SSI and SSDI – Soc. Sec. Disability Benefits

SSI (Supplemental Security Income) is a federally operated public assistance program for people who have disabilities. The program comes with cash benefits, Medicaid (CNP) coverage, and recipients are eligible for food stamps.

SSDI (Social Security Disability Insurance) is also a benefit for the disabled, but only applies to those with sufficient work histories. The cash benefit will vary based on credits in the system (i.e. how long you’ve worked and how much you made).



Federal permanent disability program includes:

  • About $660 per month (SSI only. SSDI varies.)
  • Food stamps
  • Medical coupons CNP (If on SSI or very low SSDI amount. May be Medicare eligible.)

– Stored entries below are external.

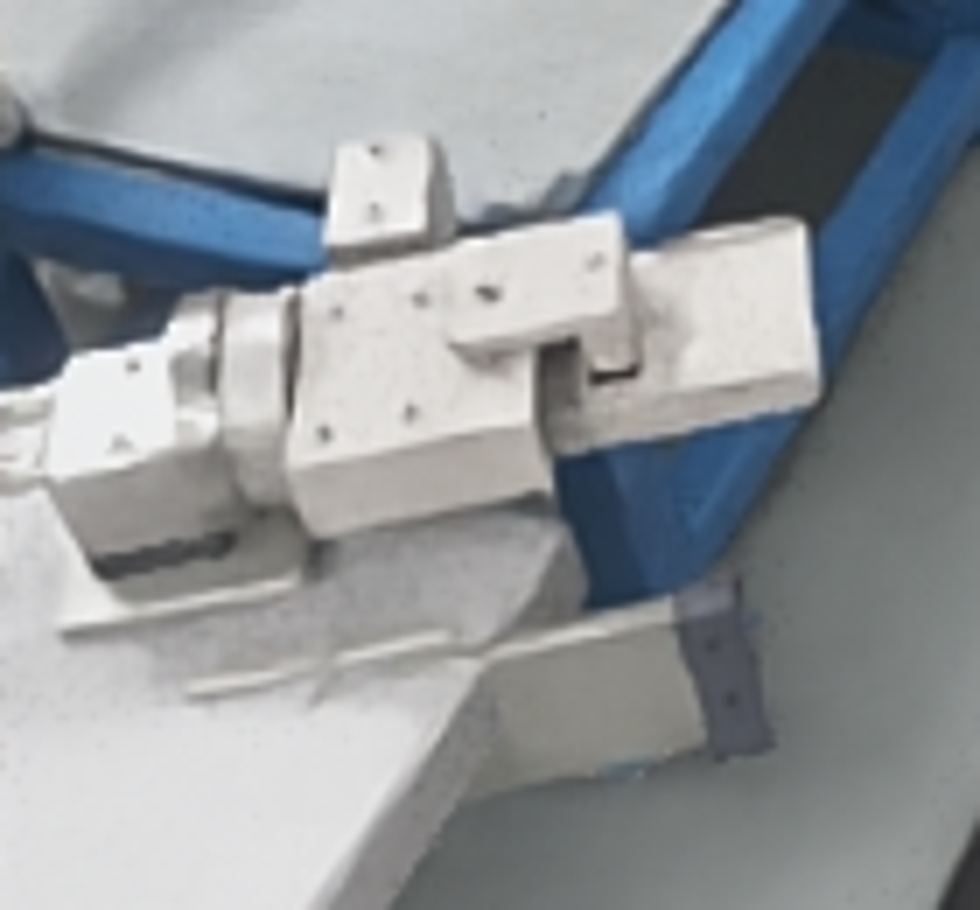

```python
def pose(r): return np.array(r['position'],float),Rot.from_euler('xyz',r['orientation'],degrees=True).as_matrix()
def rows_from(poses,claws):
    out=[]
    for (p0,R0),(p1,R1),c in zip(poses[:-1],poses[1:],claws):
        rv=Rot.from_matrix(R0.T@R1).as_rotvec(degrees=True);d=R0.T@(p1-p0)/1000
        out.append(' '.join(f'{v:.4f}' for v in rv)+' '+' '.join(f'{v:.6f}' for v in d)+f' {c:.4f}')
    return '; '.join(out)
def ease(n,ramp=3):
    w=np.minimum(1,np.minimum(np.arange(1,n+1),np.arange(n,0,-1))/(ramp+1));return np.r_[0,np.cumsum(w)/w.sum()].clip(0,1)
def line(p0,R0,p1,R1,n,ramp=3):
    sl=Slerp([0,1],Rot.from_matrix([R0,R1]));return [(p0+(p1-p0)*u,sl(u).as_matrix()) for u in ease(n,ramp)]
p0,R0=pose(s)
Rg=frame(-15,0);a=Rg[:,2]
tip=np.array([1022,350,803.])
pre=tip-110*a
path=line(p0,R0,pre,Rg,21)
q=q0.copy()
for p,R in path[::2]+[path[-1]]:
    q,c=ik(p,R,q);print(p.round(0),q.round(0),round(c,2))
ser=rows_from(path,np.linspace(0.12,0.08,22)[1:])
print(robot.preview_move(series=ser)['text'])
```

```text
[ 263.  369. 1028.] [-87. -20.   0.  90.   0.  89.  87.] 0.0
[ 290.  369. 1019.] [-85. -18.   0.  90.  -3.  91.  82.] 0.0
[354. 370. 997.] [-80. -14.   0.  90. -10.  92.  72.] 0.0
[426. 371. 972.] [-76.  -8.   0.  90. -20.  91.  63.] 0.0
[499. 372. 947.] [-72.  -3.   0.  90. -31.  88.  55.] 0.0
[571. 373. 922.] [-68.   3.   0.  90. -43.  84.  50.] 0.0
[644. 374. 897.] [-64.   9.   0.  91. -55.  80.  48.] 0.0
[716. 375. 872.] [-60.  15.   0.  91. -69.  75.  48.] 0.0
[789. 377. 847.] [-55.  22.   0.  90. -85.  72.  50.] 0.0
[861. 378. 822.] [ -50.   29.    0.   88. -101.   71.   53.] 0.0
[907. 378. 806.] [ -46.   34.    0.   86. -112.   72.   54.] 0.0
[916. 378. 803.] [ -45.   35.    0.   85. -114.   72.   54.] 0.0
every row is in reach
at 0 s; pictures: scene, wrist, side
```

  • Must be “incapable of gainful employment as a result of a physical or mental impairment that is expected to continue for 12 months or more from the date of application”.
  • ”Gainful employment” means you can perform, in a regular and predictable manner, an activity usually done for pay or profit.
  • Occasional or part-time work is generally NOT considered gainful employment.

Application Process

  1. Complete Social Security “Disability Report” (On Line applications, you will be sent an appointment time, you then go in and are called by name)
  2. Turn in application at Social Security (402 Yauger Way SW, Olympia)
  3. Screening & application (1 to 1 1/2 hour interview)
  4. Disability Determination Services (DDS) gathers medical evidence
  5. DDS determines eligibility (4 to 6 month time frame)
  6. If denied, call Attorneys Steve Maddox 786 8276, or Halpern & Oliver 753 8055 or 800-342-9417, to appeal. (For more info, see under “Legal”)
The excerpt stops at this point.